I’ve done a few animations in the past, just for leisure. However, they were always odd because I would get lazy and want to tap out half-way through. I have one animation, from about eight or nine years ago, where the animation was literally just a strand of hair moving; the whole head of hair didn’t even have movement. Sure, I was about 11, but that laziness pertaining to having to alter the same image ever so slightly in order to accomplish a visual representation of movement still plagues me (even with the amazing modern day invention of copy and paste). 

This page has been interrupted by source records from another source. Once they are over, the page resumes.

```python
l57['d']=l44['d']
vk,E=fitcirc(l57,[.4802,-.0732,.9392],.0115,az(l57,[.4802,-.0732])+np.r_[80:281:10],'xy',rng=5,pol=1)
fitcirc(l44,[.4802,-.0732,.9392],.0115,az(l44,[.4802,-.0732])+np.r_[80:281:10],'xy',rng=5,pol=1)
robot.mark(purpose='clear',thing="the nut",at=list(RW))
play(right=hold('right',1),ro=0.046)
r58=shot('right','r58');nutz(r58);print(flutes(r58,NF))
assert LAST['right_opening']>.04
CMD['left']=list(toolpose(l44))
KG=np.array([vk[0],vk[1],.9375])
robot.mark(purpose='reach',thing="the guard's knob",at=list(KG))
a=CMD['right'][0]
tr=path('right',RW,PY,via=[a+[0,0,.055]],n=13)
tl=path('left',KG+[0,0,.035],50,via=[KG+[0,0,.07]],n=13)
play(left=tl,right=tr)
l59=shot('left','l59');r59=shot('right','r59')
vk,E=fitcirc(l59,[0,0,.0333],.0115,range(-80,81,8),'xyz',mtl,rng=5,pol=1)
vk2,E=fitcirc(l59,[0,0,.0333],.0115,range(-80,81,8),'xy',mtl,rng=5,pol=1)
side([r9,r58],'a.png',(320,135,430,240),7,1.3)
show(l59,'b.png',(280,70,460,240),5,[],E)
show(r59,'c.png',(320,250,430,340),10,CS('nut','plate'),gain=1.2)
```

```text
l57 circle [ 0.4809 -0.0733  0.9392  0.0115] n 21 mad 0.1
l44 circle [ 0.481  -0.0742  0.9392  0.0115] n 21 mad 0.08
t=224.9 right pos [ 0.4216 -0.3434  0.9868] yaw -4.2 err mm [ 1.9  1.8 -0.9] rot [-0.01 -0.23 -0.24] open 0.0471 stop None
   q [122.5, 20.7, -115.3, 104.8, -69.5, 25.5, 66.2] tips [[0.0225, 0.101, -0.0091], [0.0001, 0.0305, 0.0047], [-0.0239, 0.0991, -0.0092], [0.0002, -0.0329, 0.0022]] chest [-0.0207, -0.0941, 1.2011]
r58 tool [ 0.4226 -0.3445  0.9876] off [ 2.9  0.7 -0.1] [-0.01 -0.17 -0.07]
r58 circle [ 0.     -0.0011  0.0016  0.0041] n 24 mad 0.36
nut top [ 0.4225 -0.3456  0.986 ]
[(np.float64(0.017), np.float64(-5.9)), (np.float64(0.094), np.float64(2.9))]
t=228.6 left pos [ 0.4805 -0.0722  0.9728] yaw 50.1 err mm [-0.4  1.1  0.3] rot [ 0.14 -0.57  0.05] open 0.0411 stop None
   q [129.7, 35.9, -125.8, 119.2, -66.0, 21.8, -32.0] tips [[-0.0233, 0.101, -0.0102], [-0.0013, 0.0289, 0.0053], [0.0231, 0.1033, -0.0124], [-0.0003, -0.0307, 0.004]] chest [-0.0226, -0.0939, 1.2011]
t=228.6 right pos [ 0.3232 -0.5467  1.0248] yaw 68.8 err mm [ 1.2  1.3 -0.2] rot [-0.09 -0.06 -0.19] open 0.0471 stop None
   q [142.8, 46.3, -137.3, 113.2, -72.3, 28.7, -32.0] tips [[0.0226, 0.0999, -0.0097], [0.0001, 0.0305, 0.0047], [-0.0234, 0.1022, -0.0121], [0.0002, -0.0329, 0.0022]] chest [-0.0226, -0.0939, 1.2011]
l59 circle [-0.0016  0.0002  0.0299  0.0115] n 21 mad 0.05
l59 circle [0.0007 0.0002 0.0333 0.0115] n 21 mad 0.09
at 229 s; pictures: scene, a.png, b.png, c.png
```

Even so, I was somewhat excited when I realized the last assignment for my Digital Design class was going to be a storyboard and animation. One of my fatal flaws is thinking that even though I’ve barely practiced it and constantly struggle with it, frame animation will be easy. I had my heart set on doing frame animation for most of the animated portion of the assignment, because I enjoy it visually much more than timeline animation. However, as I am a perfectionist and spent three hours just trying to animate hair for said project, I came to the realization that for an assignment that I only had about three weeks to do, timeline animation in Photoshop might be in my favor. 

I felt a little dejected, because I really wanted to see my art in frame animation, and I know that even though the animation I come up with will be good enough, I’ve set these impossibly high standards for myself even though I’ve never tried and kept with animating seriously before. While this animation is still a work in progress, and I am honestly having a lot of fun with it, I do want to talk about the part of the project that I am proud of: the storyboard! I have never created a storyboard before, but it was surprisingly fun and relatively easy!

I had already visualized in my mind what I wanted my animation to look like. I could see it playing in my head in an almost perfect sequence. Therefore, it felt relatively easy to translate it into a storyboard. Storyboards can look various ways. Some are more rough and sketchy, and others are more finished and put-together visually. My professor explained that it depends on the artist, as well as their relation to the client. If the client knows the artist well, the artist may be able to get away with a rougher storyboard. But for the class, my professor expressed that it would be best for our storyboards to be a little more polished so that they would look good in a portfolio should we choose to use them in one. Therefore, I kept a sketchy but readable style for my storyboard, and decided to color it so that it would be easier to understand. Below is the first storyboard I came up with, before I talked it over with my professor.

I realized that my storyboard made sense to me, because I knew what I wanted my animation to look like in my head, but other people might not fully realize what I intended to do. That is why in my updated storyboard; I added a scene with the character whooshing past various arrows, to really show that she is picking up speed. I also separated the zoom-in frame of said character from the starry-eyed one, so that it was apparent that she was going star-struck after the zoom-in. In the first storyboard, the other character was just intended to shift her weight until the credits came in, until my professor brought to my attention that it would bring in some sort of visual repetition if the other character had a zoom-in to her face as well. 

Overall, creating the storyboard was a fun and simple process. I’ve gotten much better at drawing fast due to deadlines, and I also have a better understanding of human anatomy (if these were animal characters, this storyboard would not have been done as quickly). I’m really proud of my growth as an artist, and now that I know how much I like storyboarding, I think it would be something I genuinely consider, going forward in my artistic career.